That Joel Thibodeau’s slender, winsome voice is at once so comforting and so unsettling might be the greatest of his many strengths. Reed-thin but sturdy, youthful but somehow ageless, its deep benevolence is also slightly eerie, and the way he gently walks the line between intense feeling and contemplative remove lets him sing from a timeless place where he evokes the beauty of vanished people and places, sweetness too profound for words, loss too great for tears.
Like Nico’s, Jimmy Scott’s, or Phil Elverum’s, Joel’s is a voice that demands its own sonic and lyrical world, and with Island Intervals, his third record as Death Vessel (and second for Sub Pop), we’re treated to the sound of him finding a rich and strange new home among new friends in Iceland who probably saw him as a long-lost relative. Joel’s an inveterate and intuitive wanderer; when I met him years ago, he’d just spent a few months traveling the United States on Greyhound buses, sometimes sleeping rough, and making a record from found moments. I remember he had an otherworldly quality about him that I couldn’t quite name, like he’d just blown in on the wind.
Island Intervals springs from a more recent journey. For his first album since 2008’s acclaimed Nothing Is Precious Enough for Us, Joel traveled to Reykjavík on an invitation from Sigur Rós singer Jónsi and producer Alex Somers, where they spent three months together conjuring an album that’s both a song cycle and a window into a mysterious and singular landscape. From the creaking bellows of the pump organ that opens the astonishing, hymn-like “Ejecta,” to the fragmented voices that sway and swirl through the closing “Loom,” Island Intervals wraps Joel’s voice and furtive guitar in sounds that evoke not so much a band playing as elemental forces of earth and water; multi-instrumentalist Pete Donnelly (The Figgs, NRBQ) along with percussionists Samuli Kosminen (Múm) and Thorvaldur “Doddi” Thorvaldsson assist Somers in creating a rich and multi-layered world that sounds, at times, like a well-tuned forest sighing and bending in a gale, or the deep cracks and booms of a glacier calving its way to the sea.

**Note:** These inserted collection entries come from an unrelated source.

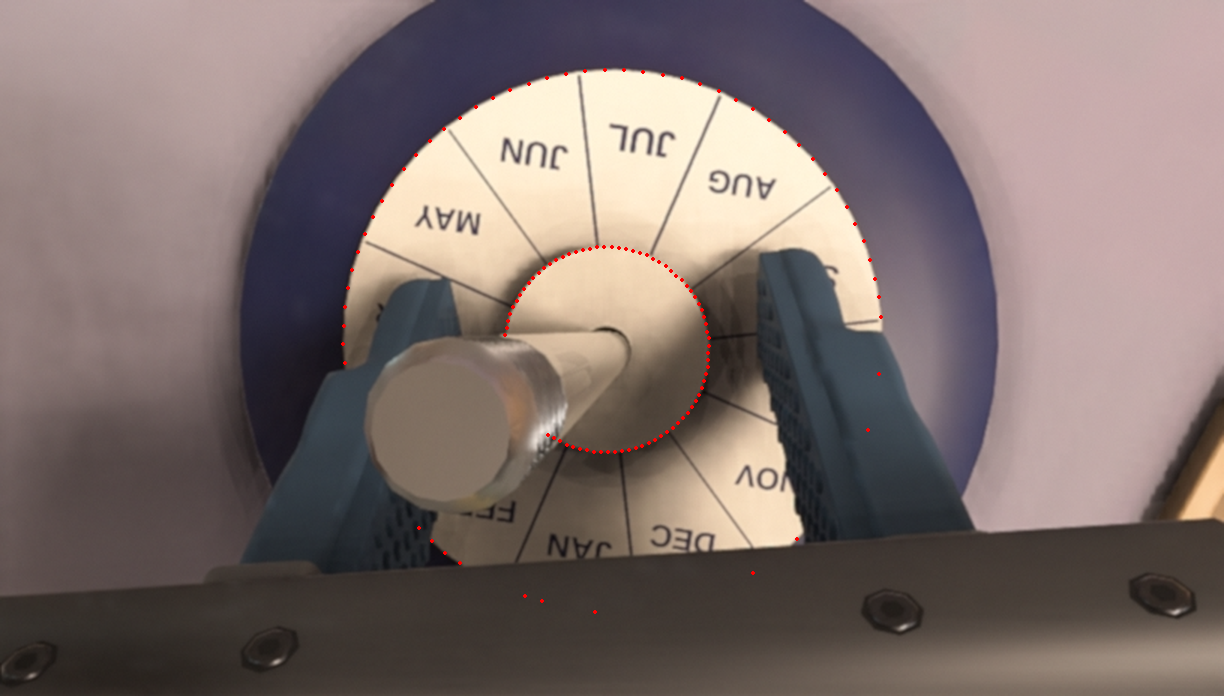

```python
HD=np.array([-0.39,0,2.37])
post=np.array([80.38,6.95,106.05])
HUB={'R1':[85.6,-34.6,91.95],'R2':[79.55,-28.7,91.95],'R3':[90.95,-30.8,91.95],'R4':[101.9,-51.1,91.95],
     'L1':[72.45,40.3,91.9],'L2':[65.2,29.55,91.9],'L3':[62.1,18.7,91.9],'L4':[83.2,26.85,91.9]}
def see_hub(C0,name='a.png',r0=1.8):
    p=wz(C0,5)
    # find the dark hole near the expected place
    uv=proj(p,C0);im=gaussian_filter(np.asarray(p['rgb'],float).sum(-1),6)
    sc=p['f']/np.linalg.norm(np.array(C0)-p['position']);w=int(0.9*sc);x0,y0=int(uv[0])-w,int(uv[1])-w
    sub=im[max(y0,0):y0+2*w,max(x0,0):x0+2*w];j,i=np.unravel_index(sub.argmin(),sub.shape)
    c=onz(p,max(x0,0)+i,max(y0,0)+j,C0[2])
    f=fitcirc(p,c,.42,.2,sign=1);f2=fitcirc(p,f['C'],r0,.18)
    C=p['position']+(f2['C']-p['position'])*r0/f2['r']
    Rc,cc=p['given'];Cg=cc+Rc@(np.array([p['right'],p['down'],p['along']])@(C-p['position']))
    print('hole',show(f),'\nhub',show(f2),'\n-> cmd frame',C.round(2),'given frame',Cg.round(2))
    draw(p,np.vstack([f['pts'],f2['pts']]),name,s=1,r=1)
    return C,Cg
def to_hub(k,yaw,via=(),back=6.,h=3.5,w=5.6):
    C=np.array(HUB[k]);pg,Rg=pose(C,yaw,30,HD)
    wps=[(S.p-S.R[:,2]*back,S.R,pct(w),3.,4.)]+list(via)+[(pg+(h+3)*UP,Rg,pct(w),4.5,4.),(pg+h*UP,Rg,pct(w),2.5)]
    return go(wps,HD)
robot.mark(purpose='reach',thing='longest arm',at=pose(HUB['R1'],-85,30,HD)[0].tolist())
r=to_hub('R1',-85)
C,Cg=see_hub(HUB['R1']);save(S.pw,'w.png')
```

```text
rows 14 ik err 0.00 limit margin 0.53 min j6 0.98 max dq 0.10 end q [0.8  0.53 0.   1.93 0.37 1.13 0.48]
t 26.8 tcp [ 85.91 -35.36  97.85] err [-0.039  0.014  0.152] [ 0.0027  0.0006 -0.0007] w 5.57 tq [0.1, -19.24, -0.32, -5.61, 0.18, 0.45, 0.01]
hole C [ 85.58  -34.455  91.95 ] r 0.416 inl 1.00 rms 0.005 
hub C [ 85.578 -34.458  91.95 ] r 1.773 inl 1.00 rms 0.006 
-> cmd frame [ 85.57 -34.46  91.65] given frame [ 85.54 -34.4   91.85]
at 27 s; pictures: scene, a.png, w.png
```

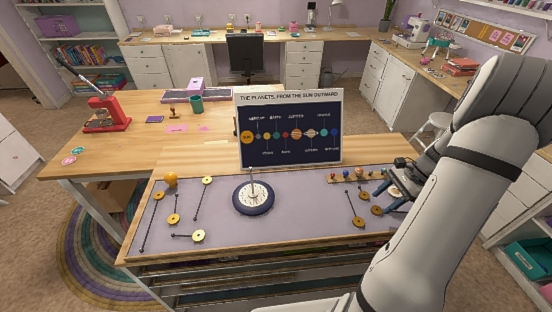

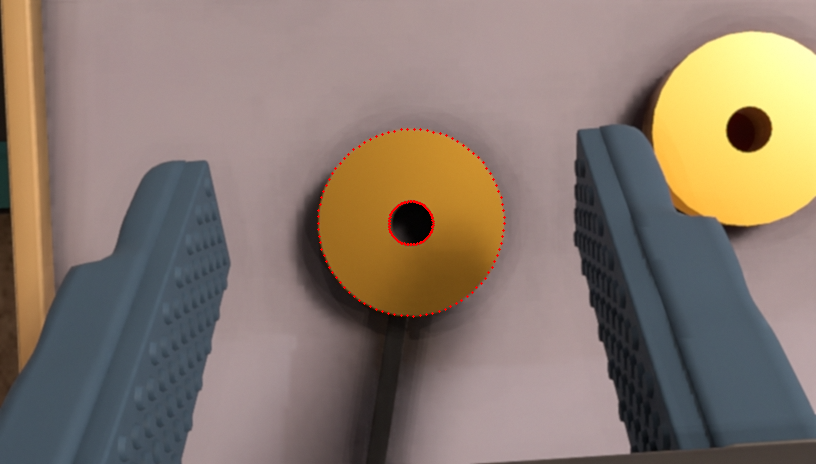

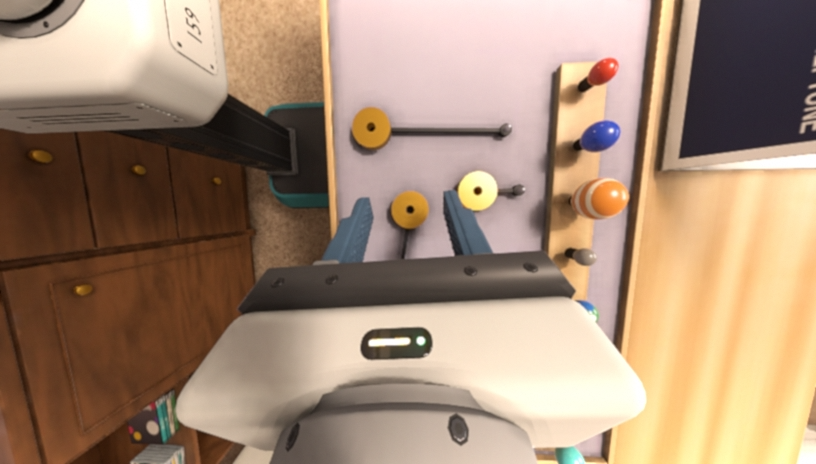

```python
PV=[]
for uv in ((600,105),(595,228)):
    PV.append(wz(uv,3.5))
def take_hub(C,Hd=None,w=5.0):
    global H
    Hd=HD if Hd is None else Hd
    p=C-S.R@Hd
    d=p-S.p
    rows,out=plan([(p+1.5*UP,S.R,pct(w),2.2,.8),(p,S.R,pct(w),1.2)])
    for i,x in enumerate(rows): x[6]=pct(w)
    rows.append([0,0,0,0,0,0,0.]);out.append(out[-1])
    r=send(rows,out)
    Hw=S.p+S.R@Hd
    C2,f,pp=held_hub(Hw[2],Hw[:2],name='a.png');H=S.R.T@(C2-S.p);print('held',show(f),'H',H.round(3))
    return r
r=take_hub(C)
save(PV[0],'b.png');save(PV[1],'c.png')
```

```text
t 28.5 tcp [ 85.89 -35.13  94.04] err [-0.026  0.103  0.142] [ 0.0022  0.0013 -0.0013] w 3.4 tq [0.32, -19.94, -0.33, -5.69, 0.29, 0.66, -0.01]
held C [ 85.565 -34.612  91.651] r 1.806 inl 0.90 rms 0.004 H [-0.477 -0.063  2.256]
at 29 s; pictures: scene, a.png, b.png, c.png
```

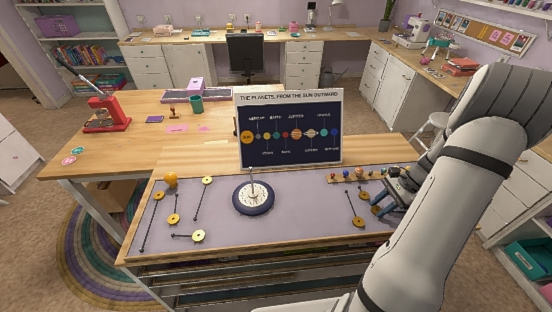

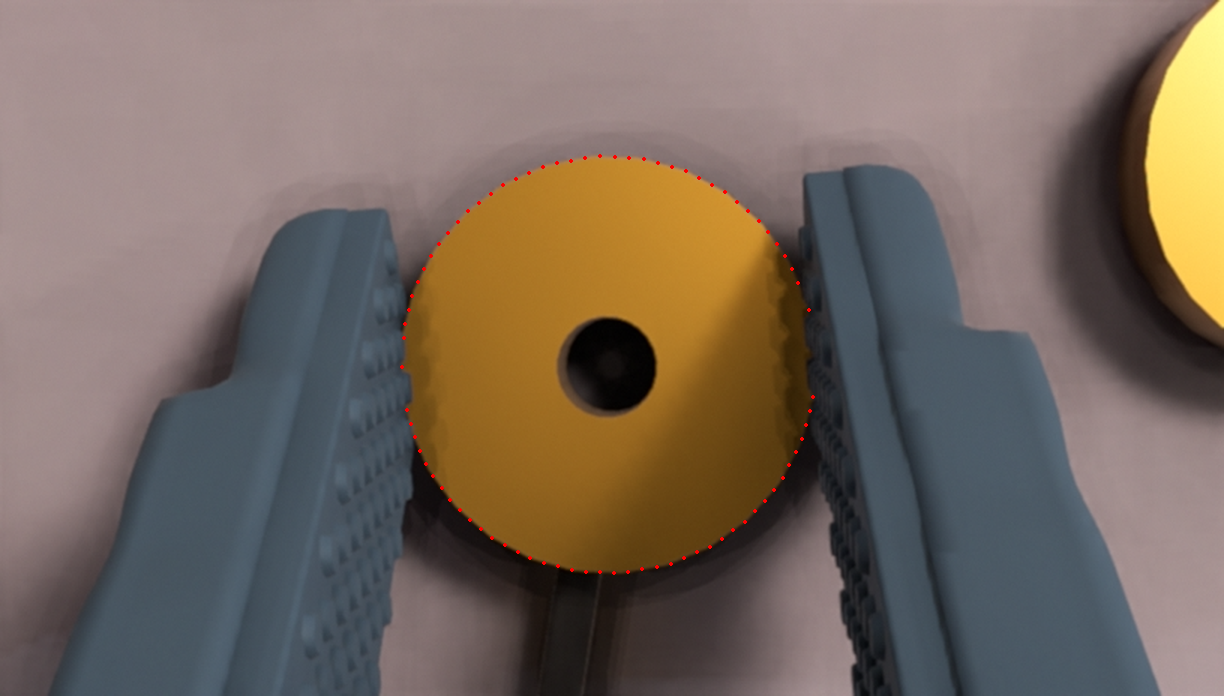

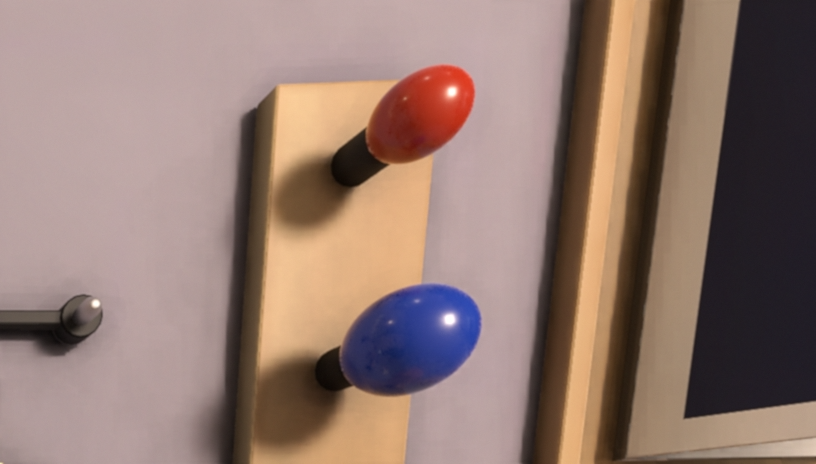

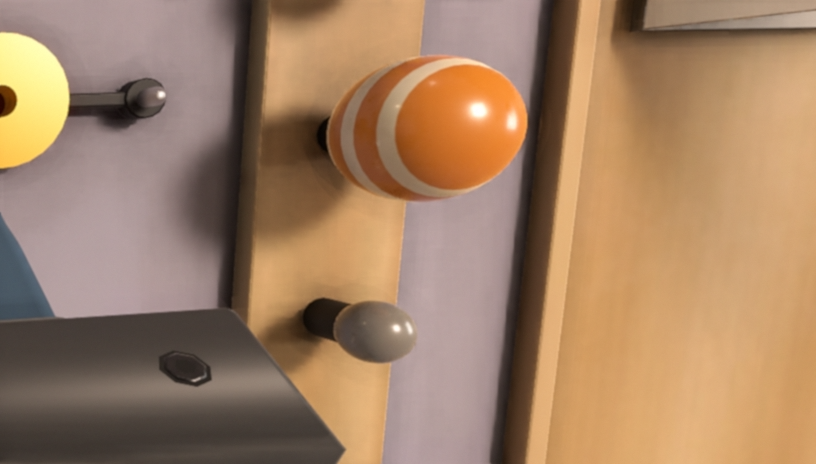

Along the way, one revelation after another approaches and withdraws, as each song shifts between sonic vistas so vast and deep they inspire head-shaking awe and a focused closeness so intense that it seems equally grand. It’s like a sonic version of the short film Powers of Ten and clearly the product of obsessive effort, but it all feels very alive in a way I’ve never quite heard before. Joel somehow captures the moments of life when we see ourselves most clearly in realizing who we aren’t, moments of opening doors with joy and closing them with respect, and of the terrors and delights of glimpsing our own lives in a universal context. Songs like “Mercury Dime” and “Island Vapors” tumble headlong and downhill, while “Ilsa Drown,” a collaboration with Jónsi, captures the unearthly delirium of a climb above tree line. That’s a hell of a bar to rise to lyrically, but Joel does it again and again, with tangles of words knotted into language that evokes a stuttering clarity.
But it’s a clarity that can’t last. “I don’t know how to behave when there’s nothing in my way,” he admits in “Loom,” a little ruefully, and it’s easy to imagine him making his bed before dawn and leaving the chorus in a note by the door: “I don’t want to owe you my only open road to goodbye.” And then, just like that, he’s gone. Island Intervals lives in the spaces between running away and letting go, and finds its author embracing a life whose most solid, real moments loom and vanish, like a range of mountains that emerges from a bank of low clouds, and just as suddenly slips away.